In other developments:
- Trump touted the Federal Reserve’s actions to stimulate the economy by cutting its benchmark interest rate to zero percent and purchasing $700 billion worth of Treasury bonds and mortgage-backed securities. “The market should be very thrilled,” he said. But after the move was announced, the Dow Jones futures index fell more than 1,000 points, triggering trading limits.
- Acting Homeland Security Chad Wolf acknowledged that the crush of travelers returning from Europe has put a strain on screening systems at U.S. airports, particularly at O’Hare in Chicago. Problems at O’Hare sparked harsh criticism overnight, including from Illinois Gov. J.B. Pritzker. “We have course-corrected,” said Wolf, who reported that the average wait time for returning passengers was down to 30 minutes.
- Wolf was asked about potential limitations on domestic travel from coronavirus hotspots. “We continue to look at all options,” he said.
- Anthony Fauci, director of the National Institute of Allergy and Infectious Diseases, praised the federal government’s moves to increased testing – but urged the general public to continue taking action to slow the spread of the virus. “The worst is yet ahead for us,” he said.

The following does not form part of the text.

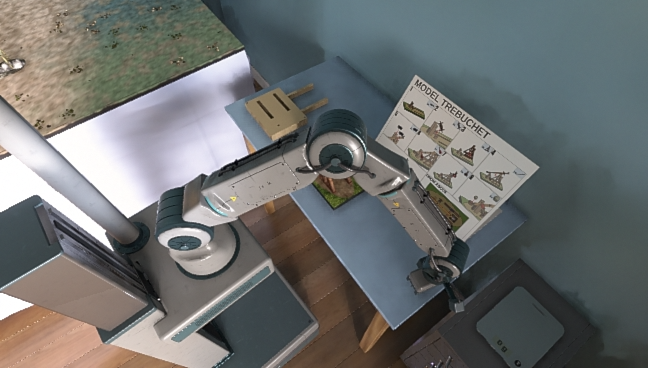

When asked whether officials might at some point recommend closing down restaurants and bars, Fauci answered, “That could be, absolutely.”
- In response to questions about the availability of medical supplies, Health and Human Services Secretary Alex Azar said public officials were making use of a strategic stockpile that includes “thousands and thousands of ventilators.” Fauci told CNN that the stockpile amounts to 12,700 ventilators, which would not be enough for the worst-case scenario. “We will be able hopefully to backfill the stockpile as best as we can,” Fauci said.
- Today the CDC issued fresh recommendations for countering the outbreak – including a call for the cancellation or postponement of in-person events that consist of 50 or more people. The CDC says its recommendation on large-group gatherings will be in effect for the next eight weeks, but does not apply to the day-to-day operation of organizations such as schools, higher-learning institutions or businesses.